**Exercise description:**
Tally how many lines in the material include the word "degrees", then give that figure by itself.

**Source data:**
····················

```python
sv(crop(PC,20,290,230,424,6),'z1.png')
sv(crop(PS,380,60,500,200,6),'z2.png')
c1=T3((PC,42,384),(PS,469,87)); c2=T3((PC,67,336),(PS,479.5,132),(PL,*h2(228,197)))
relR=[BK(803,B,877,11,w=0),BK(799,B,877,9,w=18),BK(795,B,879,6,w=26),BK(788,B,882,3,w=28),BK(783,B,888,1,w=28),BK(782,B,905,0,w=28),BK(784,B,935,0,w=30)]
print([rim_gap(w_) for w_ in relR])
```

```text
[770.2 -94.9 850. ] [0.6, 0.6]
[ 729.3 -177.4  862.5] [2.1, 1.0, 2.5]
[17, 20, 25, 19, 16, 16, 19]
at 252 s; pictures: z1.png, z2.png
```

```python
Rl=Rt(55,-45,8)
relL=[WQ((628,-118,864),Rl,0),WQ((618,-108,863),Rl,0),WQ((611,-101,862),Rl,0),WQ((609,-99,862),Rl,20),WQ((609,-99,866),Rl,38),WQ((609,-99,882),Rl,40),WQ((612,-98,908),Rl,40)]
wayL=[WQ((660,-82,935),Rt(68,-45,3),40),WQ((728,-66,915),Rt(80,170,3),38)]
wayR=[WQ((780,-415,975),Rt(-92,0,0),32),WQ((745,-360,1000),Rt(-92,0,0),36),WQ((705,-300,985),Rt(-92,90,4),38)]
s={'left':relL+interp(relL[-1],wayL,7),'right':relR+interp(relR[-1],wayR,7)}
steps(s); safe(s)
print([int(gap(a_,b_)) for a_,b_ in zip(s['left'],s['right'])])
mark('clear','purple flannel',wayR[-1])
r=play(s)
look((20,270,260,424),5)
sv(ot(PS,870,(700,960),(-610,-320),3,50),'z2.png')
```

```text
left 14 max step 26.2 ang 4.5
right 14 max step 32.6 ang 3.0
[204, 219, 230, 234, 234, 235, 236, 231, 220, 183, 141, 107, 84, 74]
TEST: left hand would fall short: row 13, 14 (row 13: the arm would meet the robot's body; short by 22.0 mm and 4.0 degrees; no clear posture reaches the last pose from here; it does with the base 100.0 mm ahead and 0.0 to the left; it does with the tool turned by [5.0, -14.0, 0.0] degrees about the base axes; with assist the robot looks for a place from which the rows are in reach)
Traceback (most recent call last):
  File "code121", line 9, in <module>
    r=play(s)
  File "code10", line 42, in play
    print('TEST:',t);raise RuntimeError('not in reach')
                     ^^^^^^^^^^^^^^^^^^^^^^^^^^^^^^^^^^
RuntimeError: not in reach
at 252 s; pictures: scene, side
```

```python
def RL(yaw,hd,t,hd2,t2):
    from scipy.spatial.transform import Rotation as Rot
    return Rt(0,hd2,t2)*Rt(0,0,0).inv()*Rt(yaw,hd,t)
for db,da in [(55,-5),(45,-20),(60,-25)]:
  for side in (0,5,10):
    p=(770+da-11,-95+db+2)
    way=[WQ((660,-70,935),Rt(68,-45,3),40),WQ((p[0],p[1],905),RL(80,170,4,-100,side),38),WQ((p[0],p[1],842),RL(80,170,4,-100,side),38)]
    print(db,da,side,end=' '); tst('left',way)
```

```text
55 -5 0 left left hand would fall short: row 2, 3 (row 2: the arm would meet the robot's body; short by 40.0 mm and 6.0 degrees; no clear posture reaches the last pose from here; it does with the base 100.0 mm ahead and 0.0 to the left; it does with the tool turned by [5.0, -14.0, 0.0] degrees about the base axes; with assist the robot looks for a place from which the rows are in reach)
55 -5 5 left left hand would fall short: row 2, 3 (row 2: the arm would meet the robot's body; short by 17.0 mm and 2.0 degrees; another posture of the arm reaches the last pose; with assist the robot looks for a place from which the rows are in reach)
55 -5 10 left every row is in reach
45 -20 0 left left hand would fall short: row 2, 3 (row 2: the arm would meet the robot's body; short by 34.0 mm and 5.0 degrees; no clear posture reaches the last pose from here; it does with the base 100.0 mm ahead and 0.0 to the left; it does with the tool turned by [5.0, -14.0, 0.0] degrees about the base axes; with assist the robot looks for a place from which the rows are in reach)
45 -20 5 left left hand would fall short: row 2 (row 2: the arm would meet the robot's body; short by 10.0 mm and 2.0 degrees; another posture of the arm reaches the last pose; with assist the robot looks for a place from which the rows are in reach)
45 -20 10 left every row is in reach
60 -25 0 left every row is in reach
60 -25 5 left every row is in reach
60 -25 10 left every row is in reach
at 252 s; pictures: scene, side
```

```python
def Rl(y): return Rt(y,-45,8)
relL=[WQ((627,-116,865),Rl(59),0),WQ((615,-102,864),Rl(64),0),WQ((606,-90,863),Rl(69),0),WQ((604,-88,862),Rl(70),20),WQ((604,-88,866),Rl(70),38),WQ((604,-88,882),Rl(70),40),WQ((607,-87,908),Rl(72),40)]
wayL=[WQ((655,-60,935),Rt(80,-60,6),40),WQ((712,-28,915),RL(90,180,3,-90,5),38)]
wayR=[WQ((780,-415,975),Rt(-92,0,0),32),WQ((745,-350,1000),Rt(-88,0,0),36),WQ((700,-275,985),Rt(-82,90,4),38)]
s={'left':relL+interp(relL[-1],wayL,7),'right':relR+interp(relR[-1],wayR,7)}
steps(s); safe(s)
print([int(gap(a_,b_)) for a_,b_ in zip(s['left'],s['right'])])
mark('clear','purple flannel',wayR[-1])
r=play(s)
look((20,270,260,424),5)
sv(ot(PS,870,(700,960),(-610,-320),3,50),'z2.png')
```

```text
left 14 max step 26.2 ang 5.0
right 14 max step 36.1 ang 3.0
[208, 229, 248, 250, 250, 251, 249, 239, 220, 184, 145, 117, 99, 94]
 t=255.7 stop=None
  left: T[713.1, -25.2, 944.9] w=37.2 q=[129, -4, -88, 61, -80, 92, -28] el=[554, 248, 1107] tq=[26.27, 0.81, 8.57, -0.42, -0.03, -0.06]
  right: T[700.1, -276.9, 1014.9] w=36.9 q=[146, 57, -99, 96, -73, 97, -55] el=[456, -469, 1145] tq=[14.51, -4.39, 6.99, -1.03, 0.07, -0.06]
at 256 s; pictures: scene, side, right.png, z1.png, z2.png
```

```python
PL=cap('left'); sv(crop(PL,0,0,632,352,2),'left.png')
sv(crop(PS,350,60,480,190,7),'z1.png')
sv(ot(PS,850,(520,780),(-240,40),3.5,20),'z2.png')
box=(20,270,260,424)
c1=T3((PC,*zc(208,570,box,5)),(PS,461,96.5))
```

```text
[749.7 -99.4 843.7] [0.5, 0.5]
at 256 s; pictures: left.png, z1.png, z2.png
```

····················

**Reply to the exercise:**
5